I think he means if you call show_mouse previously, then enable the
hardware cursor. Do you need to call show_mouse after setting the
hardware cursor if you called it before hand?
Also, note that you can't check for the precense of relevant entries in teh
vtable to set gfx_capabilities once and for all: in Windows, you will only
be able to get a hardware cursor for cursors upto 32x32 pixels, not above.
So setting it always is unreliable.
But the vtable function to set a custom hardware cursor should be able
to indicate failure via a return value. Doesn't it already do this?
No, we don't. Allegro uses a software cursor automatically if it can't let
the OS draw the cursor. No need to disable the hardware cursor for that.
I think he means disable temporarilly, until it's shown on the screen again.

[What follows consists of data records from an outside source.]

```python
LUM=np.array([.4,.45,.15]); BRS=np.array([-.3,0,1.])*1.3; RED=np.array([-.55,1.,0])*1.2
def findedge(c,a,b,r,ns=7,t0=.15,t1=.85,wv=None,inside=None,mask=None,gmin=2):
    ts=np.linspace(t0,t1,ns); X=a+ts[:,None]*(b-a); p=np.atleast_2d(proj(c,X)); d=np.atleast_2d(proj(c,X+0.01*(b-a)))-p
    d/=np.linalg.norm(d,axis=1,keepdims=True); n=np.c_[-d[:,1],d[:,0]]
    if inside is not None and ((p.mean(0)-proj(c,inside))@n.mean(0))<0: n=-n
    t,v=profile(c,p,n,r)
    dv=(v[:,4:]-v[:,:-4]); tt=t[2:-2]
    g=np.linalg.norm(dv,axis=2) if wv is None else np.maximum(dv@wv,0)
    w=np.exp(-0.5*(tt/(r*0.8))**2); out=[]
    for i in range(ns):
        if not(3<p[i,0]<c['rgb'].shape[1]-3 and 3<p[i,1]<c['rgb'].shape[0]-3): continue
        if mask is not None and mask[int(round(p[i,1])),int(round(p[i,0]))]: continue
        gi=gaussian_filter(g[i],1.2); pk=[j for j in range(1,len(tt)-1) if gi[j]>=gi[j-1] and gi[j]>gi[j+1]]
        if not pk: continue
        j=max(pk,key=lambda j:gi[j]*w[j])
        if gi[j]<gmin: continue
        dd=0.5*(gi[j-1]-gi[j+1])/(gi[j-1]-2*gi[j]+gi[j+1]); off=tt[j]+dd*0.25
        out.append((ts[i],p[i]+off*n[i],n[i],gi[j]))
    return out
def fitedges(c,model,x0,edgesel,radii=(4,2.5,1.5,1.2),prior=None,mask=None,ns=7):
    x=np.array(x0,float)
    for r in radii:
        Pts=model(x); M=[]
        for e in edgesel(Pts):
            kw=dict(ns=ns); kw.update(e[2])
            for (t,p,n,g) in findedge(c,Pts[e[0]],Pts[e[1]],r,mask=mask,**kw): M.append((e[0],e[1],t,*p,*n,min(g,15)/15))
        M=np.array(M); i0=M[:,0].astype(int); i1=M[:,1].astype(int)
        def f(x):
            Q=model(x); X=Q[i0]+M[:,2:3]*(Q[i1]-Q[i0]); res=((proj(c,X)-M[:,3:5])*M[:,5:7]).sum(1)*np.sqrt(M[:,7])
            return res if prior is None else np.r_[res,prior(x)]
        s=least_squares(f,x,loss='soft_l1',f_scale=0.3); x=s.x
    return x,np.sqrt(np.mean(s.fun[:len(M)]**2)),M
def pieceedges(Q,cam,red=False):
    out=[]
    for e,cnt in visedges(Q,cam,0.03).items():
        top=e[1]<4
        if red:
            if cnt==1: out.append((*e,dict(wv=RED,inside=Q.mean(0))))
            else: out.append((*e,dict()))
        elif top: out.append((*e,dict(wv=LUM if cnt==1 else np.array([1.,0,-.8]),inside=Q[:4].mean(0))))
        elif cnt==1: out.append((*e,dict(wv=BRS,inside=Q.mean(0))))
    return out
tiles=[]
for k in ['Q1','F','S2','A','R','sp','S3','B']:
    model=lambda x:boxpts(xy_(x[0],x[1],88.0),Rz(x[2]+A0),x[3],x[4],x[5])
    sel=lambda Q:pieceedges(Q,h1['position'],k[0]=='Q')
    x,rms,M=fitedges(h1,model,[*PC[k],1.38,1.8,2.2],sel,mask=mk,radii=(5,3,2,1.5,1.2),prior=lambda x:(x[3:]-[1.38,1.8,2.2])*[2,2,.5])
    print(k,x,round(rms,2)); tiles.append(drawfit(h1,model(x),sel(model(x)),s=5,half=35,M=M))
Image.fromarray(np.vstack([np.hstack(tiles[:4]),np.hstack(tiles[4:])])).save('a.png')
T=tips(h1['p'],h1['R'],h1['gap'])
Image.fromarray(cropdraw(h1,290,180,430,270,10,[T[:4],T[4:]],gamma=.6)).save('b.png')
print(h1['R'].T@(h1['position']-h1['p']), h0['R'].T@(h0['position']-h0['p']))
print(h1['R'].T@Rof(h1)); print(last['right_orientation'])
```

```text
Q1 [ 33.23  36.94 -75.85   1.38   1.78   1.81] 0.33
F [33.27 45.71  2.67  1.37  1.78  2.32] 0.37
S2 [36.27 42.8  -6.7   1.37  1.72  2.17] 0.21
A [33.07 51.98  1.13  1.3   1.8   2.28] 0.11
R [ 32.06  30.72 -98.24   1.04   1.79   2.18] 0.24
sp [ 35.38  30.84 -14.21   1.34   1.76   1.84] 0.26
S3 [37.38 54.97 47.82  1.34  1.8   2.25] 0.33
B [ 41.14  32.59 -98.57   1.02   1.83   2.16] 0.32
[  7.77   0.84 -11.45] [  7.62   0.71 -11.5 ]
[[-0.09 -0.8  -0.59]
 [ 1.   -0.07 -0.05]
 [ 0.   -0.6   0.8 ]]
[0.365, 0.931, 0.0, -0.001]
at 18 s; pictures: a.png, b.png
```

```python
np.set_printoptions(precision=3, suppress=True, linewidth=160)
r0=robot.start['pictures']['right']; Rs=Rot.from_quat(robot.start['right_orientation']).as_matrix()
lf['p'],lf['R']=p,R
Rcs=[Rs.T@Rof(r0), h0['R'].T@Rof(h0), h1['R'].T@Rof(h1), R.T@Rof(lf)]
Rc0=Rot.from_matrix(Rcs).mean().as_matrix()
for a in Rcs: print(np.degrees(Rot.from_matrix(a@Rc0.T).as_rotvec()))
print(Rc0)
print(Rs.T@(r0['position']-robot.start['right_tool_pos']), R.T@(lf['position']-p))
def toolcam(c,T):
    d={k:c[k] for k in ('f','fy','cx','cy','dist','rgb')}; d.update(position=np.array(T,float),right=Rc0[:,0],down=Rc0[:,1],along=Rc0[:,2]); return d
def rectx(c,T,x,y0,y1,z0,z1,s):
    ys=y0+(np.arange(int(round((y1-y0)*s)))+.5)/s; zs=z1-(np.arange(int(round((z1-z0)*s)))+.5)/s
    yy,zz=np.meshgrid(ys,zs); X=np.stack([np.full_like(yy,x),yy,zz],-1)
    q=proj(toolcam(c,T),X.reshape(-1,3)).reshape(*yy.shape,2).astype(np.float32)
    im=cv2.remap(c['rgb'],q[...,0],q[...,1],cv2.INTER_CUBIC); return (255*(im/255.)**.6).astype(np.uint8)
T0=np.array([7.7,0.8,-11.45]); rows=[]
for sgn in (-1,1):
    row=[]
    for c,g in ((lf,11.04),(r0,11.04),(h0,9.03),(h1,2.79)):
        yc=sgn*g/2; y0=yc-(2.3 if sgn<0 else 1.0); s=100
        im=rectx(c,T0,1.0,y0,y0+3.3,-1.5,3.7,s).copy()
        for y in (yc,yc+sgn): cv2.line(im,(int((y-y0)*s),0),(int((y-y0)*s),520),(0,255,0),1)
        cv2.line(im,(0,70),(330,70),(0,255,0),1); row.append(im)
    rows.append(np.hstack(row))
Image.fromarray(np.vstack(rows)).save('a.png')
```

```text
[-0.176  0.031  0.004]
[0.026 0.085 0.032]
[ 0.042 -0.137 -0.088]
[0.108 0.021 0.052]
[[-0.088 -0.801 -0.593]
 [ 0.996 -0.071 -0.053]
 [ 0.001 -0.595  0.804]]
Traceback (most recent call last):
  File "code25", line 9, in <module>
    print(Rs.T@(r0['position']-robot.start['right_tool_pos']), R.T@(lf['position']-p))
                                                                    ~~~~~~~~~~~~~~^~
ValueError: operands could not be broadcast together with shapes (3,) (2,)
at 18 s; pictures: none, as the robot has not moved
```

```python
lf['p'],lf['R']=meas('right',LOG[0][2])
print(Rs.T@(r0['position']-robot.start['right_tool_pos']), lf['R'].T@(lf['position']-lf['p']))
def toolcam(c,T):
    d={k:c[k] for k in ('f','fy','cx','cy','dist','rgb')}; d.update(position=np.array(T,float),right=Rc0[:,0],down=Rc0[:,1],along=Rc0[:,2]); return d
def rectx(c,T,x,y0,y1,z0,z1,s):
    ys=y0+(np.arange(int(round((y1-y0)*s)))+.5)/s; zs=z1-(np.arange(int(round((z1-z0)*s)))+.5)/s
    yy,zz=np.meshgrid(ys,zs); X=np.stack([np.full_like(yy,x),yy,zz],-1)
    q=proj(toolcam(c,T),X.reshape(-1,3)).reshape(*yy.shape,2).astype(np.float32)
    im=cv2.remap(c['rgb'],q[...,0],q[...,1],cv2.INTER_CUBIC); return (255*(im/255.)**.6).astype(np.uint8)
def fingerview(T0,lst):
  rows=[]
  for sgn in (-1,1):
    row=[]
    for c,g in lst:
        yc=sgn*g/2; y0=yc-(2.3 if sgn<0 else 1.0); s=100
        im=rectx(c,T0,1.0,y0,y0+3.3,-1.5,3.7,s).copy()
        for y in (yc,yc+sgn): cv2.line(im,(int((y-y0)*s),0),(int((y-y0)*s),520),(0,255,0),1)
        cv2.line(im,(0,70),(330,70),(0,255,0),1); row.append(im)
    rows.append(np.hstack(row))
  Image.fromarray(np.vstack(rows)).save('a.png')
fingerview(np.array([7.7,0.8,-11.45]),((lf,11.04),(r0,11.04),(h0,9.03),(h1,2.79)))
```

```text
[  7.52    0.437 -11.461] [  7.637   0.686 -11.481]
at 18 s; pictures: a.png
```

I'm not sure... I think this could be considered an API breakage. Anyway,
with the new system and custom cursors, the code needs to be somewhat
rethought anyway.
True.. and I'm not really against having some API breakage as long as it
follows these rules: 1) the break can only happen after the programmer
explicitly calls a function that alters behavior (and the called
function is documented to change the behavior of the other functions).
And 2) the altered behavior is disabled by default.
Now, since enable_hardware_mouse is a new function, everything's pretty
much fair game when it's called.. behavior changes to existing functions
included. This includes show_mouse. /However/, the changes should be
kept reasonable if not minimal, and I personally don't quite see the
reason to change show_mouse. If the OS/hardware can't handle the cursor
Allegro tries to set, it falls back to software until the proper
conditions are met and it can use the OS/hardware again. This should
include not only bitmap size/color restrictions, but also target bitmaps.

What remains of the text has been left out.